His portrait of the wilder side of Claxton, a Norfolk village, like his favourite jazz improvisations, builds ‘steadily, patiently, minutely in rhythmic layers’, in encounters ‘where anything can happen and seldom does’.
He inevitably includes some of the rarities and the wildlife spectaculars that Norfolk is famous for but the appeal of this country diary is in meeting, as he reflects on a winter’s day, ‘so many of our living neighbours – the leafless trees, the dank grasses and flowerless plants, the expiring fungi and voiceless birds – [which] hardly ever acquire the foreground of our minds.
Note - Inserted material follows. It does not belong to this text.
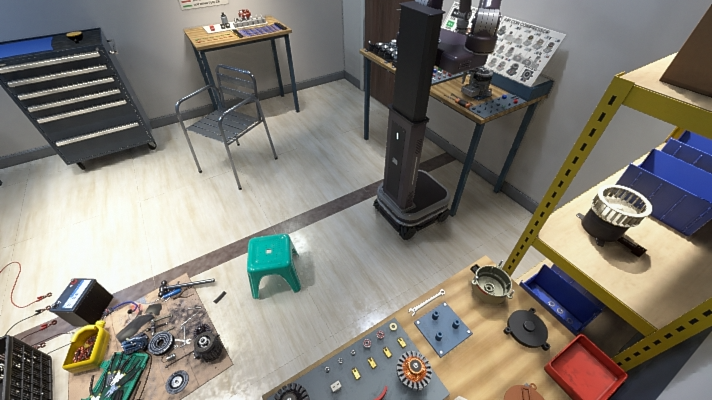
Yet every single one of them is integral to that magical uplift in spirits, which is the great gift of a walk in wild space.’
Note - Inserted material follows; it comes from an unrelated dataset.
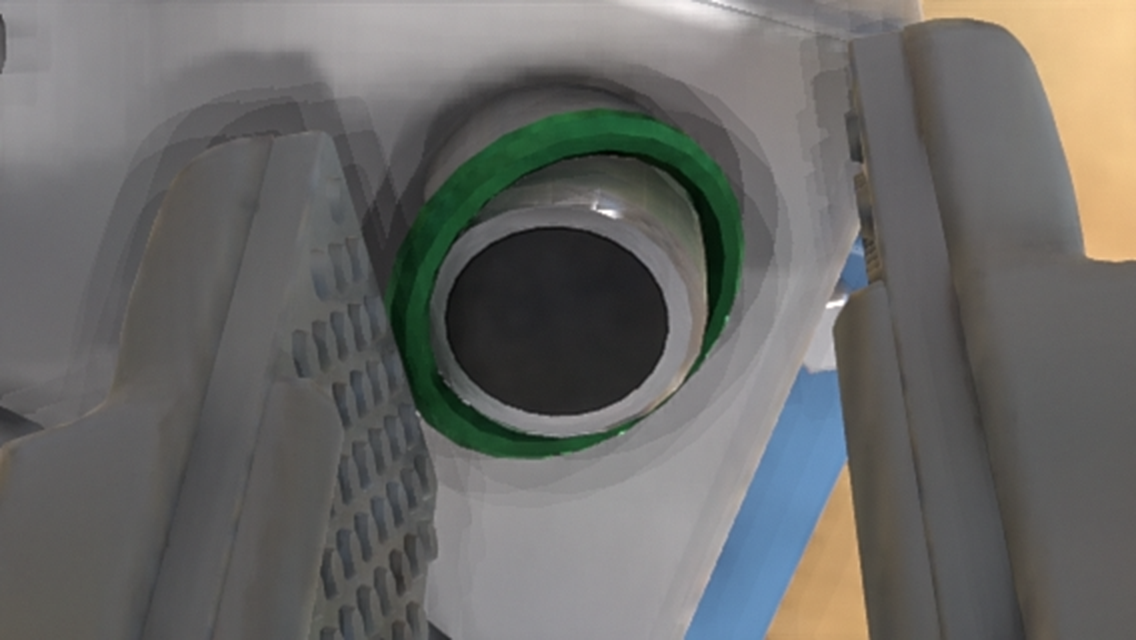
Every parish should have a chronicler like Cocker and, if your parish hasn’t acquired one yet, this illuminating book might encourage you to set out on your own home patch, armed with notebook and pencil.
Claxton, Field Notes from a Small Planet by Mark Cocker, illustrated with woodcuts by Jonathan Gibbs, will be published in hardback later this year by Jonathan Cape.
Links; Mark Cocker, Jonathan Gibbs, Vintage Books, the trade department of Jonathan Cape
Tunnicliffe’s Farm
This 1958 Ladybird Learning to Read Book was illustrated by C. F. Tunnicliffe, R.A. (1901-1979), an artist who made a big impression on me as a child.
He attended Macclesfield School of Art then went on to the Royal College of Art, where he studied etching and engraving.
He follows in the wood engraving tradition of Thomas Bewick by regularly setting a dark object against a light background and a light object against a dark background.
But he does it with such assurance that it never looks contrived.
The Ladybird format was cleverly designed to make the most of the colour presses at Wills & Hepworth’s, Loughborough. A single sheet through the press was folded to produce four sixteen-page signatures. The outer pages served as endpapers since Ladybirds were always hardbacks. This allowed for traditional features such as a dustjacket and, on the front of the hardback itself, an extra illustration, again very much in the tradition of wood engraving.
Ladybird books are now popular with collectors but when you come across them in charity shops they are often, like so many well-loved children’s books, in a sorry state. How did this one survive comparatively unscathed?
It was a Sunday school prize, treasured by my brother Bill. He’d be about five at the time, so even then he had probably started to get beyond its beginner’s reading stage.
I’ve had it squirrelled away in a box in the attic for the last thirty years, so it’s about time that I returned it to him. But would his little grandson look after it as carefully as he did?
Perhaps I’d better hang on to it for a few more decades!